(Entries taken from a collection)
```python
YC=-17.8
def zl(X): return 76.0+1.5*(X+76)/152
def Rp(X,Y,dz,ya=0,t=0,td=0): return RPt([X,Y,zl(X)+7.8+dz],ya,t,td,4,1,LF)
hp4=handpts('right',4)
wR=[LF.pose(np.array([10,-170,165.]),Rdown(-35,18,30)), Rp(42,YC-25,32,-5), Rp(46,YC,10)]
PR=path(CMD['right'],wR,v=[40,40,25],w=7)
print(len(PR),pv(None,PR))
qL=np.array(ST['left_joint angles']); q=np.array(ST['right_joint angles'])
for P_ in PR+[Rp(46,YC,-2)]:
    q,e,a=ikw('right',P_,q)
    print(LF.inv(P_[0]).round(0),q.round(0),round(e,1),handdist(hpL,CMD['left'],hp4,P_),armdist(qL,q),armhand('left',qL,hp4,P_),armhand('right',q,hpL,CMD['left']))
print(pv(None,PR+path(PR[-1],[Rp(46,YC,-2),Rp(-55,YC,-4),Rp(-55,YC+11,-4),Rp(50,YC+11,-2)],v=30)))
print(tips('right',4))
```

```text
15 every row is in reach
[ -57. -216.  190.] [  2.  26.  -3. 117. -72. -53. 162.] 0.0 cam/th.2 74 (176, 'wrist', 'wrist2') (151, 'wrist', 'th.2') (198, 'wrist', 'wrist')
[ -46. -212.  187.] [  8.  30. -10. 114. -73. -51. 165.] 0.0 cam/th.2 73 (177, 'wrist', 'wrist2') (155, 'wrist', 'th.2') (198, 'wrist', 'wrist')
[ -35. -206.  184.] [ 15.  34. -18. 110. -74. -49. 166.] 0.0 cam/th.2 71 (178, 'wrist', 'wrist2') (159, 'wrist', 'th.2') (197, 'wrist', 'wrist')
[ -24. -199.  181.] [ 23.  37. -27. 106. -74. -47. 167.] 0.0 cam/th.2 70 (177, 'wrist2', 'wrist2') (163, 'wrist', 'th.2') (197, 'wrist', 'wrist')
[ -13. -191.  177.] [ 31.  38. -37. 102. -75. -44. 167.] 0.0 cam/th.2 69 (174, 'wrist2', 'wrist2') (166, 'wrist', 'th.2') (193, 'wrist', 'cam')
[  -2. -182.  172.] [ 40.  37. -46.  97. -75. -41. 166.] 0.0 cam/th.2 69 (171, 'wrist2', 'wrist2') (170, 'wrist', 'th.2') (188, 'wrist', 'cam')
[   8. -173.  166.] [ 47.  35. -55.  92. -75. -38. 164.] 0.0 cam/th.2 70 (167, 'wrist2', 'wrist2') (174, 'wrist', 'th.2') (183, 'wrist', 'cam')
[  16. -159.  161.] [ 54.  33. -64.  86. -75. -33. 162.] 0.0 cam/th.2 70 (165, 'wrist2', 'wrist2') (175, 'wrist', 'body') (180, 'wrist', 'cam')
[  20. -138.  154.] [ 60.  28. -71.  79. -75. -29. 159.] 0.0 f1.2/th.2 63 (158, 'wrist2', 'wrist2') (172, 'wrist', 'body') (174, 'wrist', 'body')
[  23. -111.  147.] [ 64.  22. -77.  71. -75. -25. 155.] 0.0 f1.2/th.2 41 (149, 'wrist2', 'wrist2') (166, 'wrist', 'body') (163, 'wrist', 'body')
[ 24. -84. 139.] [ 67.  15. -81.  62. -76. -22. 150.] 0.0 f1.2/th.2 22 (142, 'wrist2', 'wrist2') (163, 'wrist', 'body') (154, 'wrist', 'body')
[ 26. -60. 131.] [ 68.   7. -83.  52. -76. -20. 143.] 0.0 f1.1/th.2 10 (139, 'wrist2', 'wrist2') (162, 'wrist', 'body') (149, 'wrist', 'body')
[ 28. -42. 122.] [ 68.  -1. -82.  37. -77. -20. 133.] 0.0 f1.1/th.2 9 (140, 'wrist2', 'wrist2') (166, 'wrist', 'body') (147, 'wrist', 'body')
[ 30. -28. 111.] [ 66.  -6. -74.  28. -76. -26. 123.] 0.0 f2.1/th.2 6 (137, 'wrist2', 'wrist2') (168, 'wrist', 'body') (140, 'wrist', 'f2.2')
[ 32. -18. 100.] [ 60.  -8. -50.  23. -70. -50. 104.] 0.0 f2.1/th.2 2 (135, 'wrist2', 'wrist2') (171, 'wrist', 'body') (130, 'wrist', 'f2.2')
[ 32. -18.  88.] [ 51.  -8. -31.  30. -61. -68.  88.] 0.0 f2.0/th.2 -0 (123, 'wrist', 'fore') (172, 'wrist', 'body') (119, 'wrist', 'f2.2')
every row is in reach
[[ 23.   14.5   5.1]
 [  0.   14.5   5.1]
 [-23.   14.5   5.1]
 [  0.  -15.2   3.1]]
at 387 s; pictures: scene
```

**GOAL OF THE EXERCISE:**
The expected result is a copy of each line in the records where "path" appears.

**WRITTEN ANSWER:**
PR=path(CMD['right'],wR,v=[40,40,25],w=7)
print(pv(None,PR+path(PR[-1],[Rp(46,YC,-2),Rp(-55,YC,-4),Rp(-55,YC+11,-4),Rp(50,YC+11,-2)],v=30)))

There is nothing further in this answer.